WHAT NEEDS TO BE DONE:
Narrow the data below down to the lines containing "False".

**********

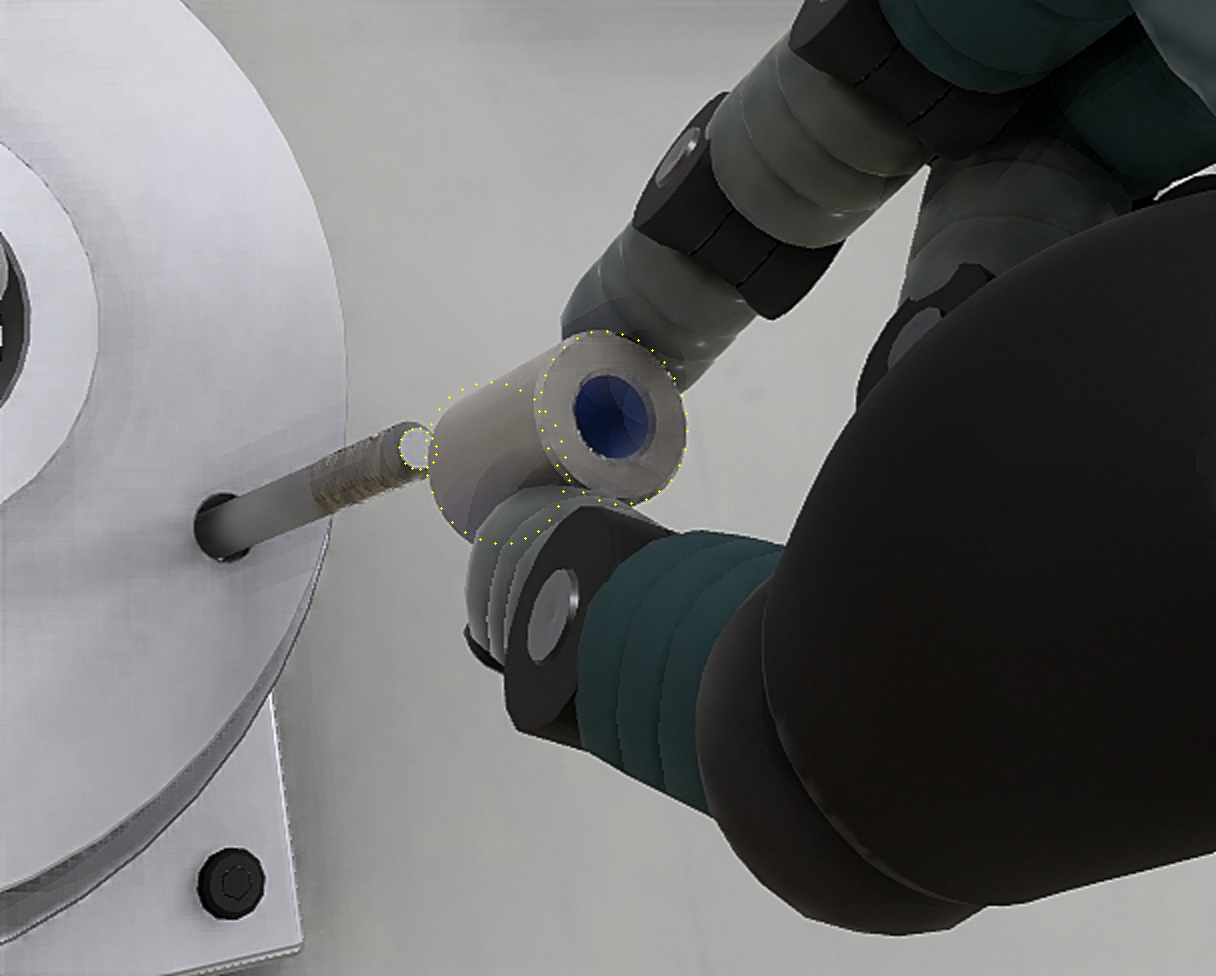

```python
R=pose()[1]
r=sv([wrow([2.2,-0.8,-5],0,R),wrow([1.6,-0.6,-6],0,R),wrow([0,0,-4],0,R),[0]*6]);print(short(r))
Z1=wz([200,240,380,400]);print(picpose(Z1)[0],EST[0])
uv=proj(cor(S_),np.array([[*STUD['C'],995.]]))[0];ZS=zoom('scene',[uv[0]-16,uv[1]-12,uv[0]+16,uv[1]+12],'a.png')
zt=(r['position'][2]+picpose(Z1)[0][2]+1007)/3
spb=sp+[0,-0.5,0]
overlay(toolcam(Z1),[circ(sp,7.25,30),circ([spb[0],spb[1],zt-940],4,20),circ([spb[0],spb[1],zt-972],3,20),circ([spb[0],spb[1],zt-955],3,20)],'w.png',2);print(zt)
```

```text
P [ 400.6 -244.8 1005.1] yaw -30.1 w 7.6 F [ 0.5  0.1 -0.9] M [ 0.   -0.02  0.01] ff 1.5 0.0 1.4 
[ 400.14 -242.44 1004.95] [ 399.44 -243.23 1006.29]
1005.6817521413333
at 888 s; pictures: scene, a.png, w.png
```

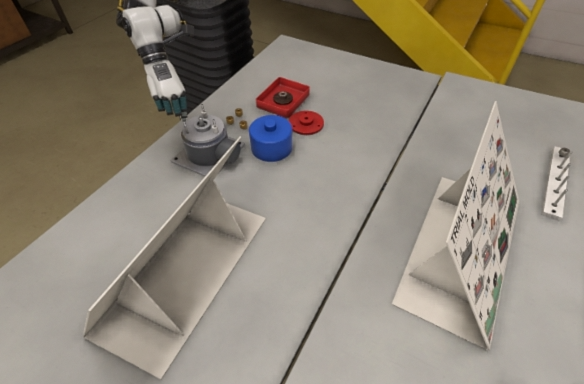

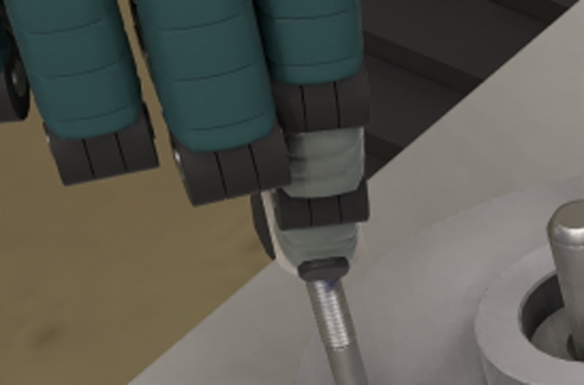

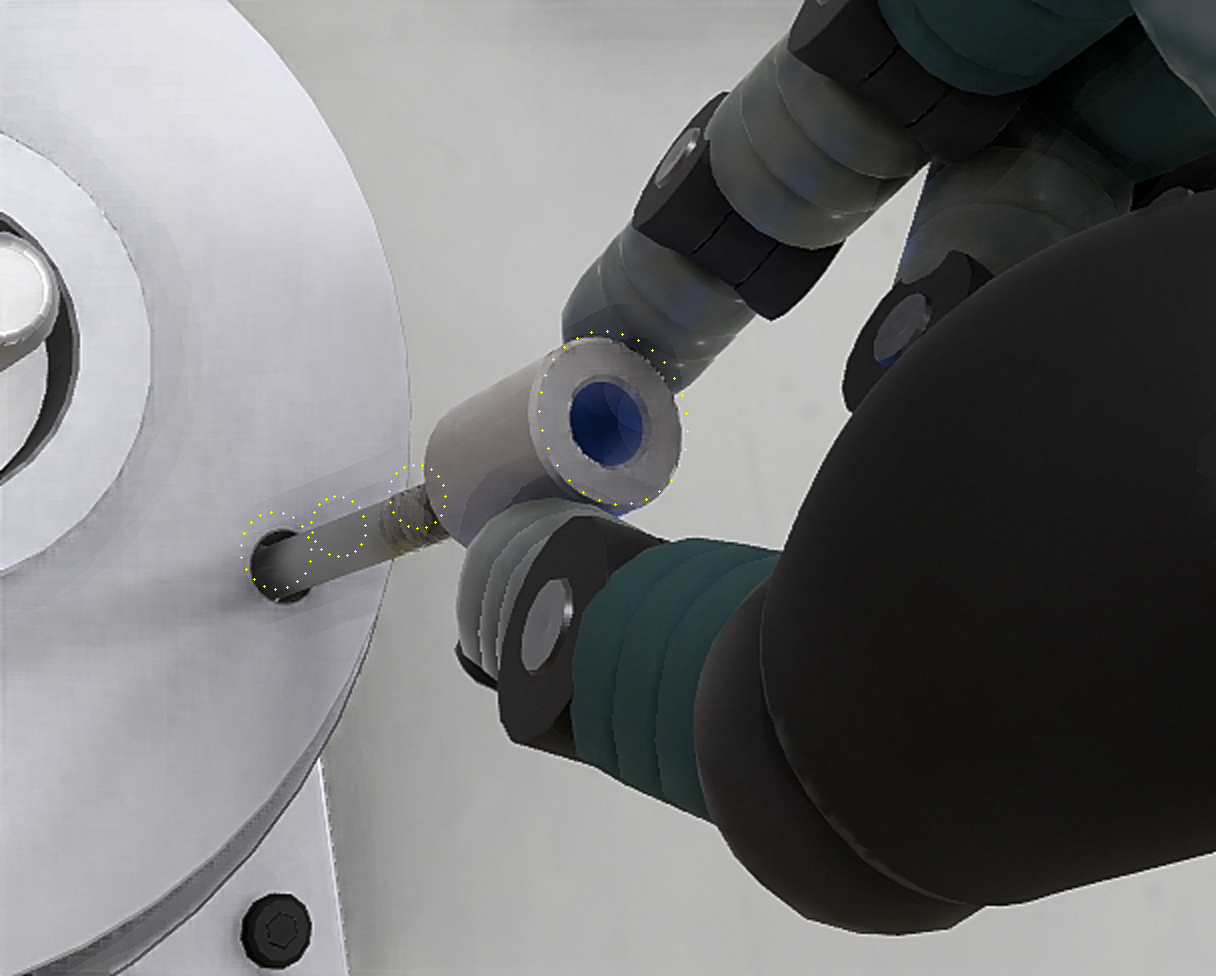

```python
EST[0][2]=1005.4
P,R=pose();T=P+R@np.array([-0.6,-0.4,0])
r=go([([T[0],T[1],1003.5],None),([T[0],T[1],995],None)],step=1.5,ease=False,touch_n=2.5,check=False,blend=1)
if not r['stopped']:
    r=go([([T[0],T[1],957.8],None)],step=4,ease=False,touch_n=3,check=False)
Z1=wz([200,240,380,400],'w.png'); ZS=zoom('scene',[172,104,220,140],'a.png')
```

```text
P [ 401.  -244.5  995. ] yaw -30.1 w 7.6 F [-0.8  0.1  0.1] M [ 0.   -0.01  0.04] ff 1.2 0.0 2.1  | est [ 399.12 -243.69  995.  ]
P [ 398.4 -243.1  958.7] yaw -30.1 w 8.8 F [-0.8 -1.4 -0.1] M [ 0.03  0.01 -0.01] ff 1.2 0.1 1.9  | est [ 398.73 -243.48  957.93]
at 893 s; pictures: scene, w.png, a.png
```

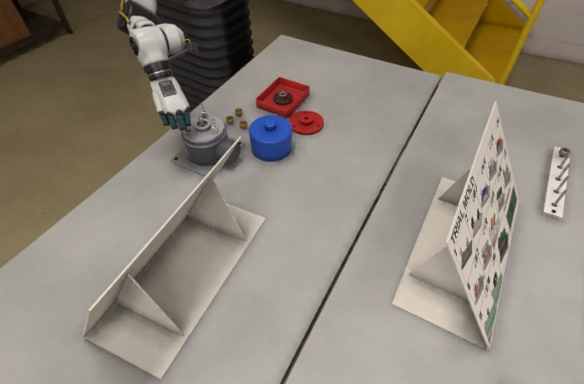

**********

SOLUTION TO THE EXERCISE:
r=go([([T[0],T[1],1003.5],None),([T[0],T[1],995],None)],step=1.5,ease=False,touch_n=2.5,check=False,blend=1)
    r=go([([T[0],T[1],957.8],None)],step=4,ease=False,touch_n=3,check=False)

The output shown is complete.